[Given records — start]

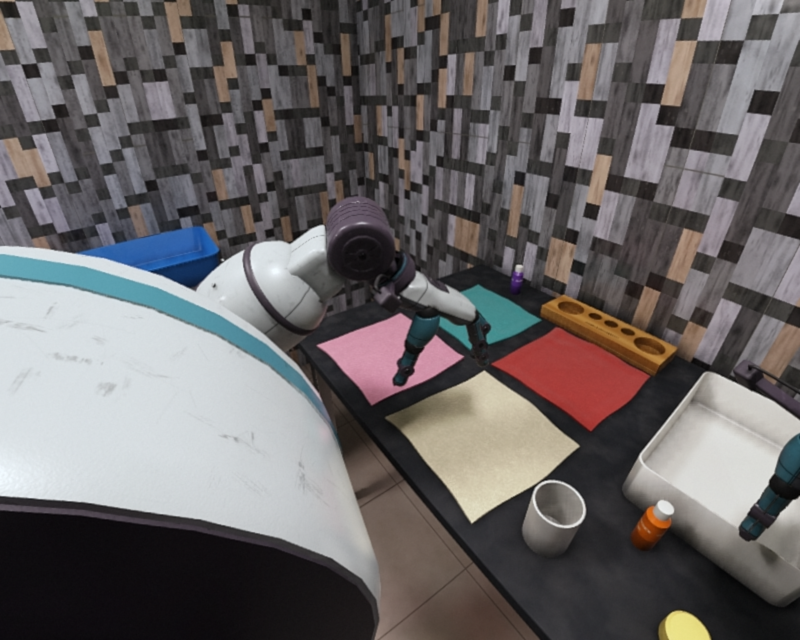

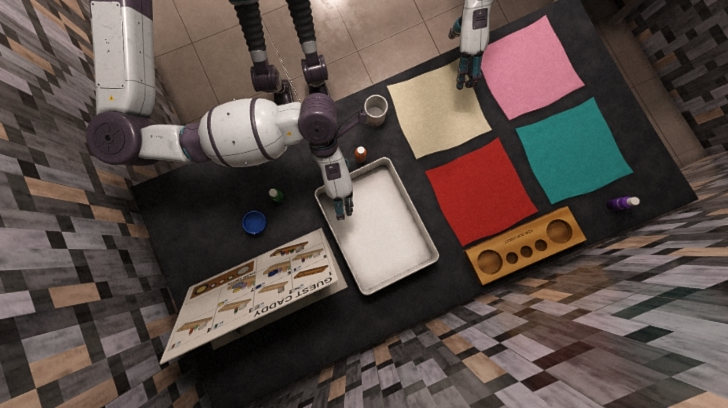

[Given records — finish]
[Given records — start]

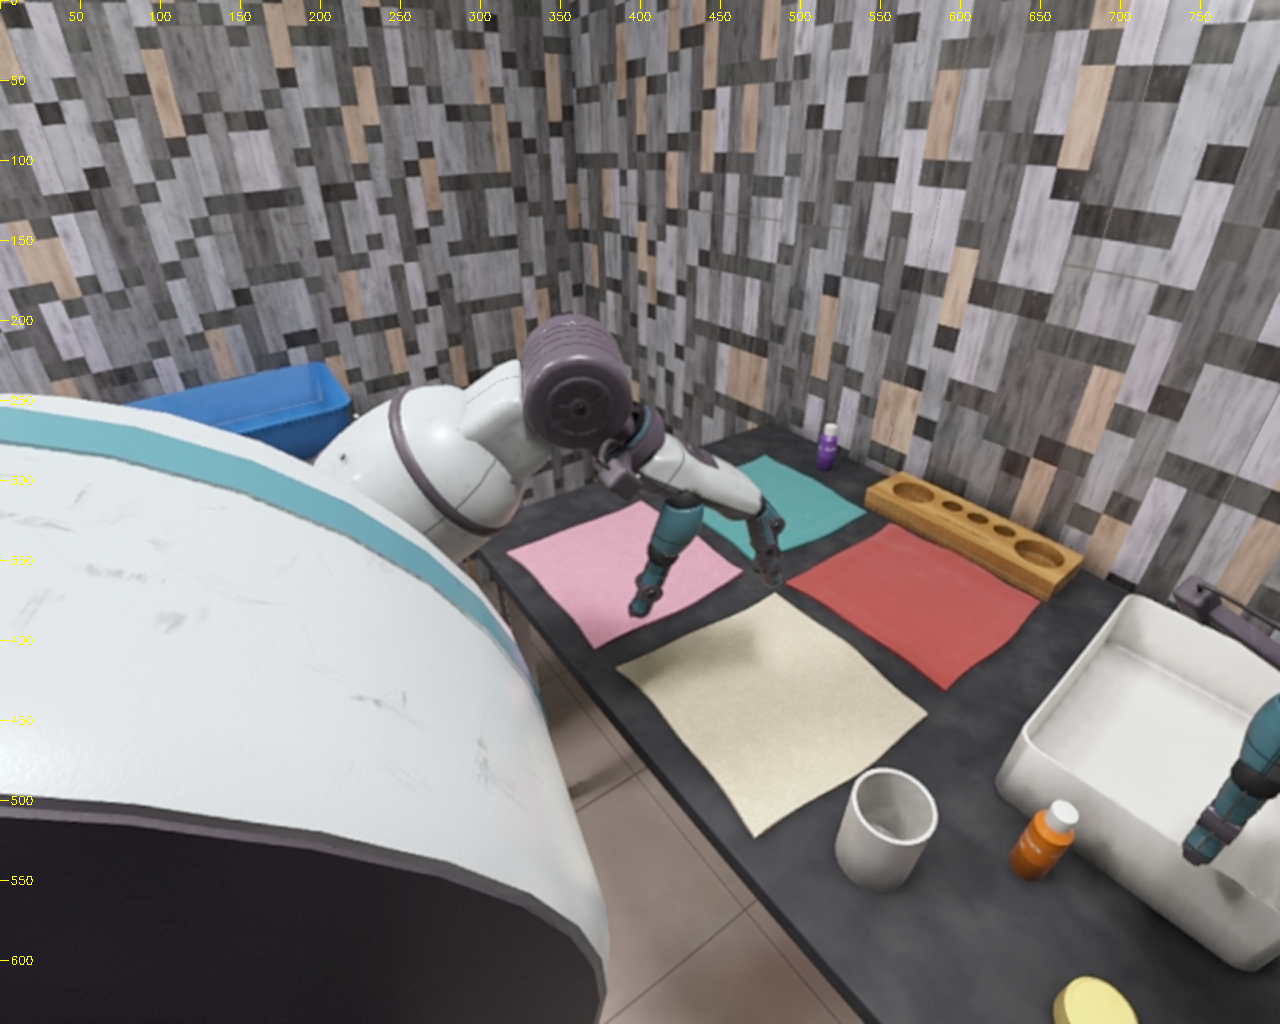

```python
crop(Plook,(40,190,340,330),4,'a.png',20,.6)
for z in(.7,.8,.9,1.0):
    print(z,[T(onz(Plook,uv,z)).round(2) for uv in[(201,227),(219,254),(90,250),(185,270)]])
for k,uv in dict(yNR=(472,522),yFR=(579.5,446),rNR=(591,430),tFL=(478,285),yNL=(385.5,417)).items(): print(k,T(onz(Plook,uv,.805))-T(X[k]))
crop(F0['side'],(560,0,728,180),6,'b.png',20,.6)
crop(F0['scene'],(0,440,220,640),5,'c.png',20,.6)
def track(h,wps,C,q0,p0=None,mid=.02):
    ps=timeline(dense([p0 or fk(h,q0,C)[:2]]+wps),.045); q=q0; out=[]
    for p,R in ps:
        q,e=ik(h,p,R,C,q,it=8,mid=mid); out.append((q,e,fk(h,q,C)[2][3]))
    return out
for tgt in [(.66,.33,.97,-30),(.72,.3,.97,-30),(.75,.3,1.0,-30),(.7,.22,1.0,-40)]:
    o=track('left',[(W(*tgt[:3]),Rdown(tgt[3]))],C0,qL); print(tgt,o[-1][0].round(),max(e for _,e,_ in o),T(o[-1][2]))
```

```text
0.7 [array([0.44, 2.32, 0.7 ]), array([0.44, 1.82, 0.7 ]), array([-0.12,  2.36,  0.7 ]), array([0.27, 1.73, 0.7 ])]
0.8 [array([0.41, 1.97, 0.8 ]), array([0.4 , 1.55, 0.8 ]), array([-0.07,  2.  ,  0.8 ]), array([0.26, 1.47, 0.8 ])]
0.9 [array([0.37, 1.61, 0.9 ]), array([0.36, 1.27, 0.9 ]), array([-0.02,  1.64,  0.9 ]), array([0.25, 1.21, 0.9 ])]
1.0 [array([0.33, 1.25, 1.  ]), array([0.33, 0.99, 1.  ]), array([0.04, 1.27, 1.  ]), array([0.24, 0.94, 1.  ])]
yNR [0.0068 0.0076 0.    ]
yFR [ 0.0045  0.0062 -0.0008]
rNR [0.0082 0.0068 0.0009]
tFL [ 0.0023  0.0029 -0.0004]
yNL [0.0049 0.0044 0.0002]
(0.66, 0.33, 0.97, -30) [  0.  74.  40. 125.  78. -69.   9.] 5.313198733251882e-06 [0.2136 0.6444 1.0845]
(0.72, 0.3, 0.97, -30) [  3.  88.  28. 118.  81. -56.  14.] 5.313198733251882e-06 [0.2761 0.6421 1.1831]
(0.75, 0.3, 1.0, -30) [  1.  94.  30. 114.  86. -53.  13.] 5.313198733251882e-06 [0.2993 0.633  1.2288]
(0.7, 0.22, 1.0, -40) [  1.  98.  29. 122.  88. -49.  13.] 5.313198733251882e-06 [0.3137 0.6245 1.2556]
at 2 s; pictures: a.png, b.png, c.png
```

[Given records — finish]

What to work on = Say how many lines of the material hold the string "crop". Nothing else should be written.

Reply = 3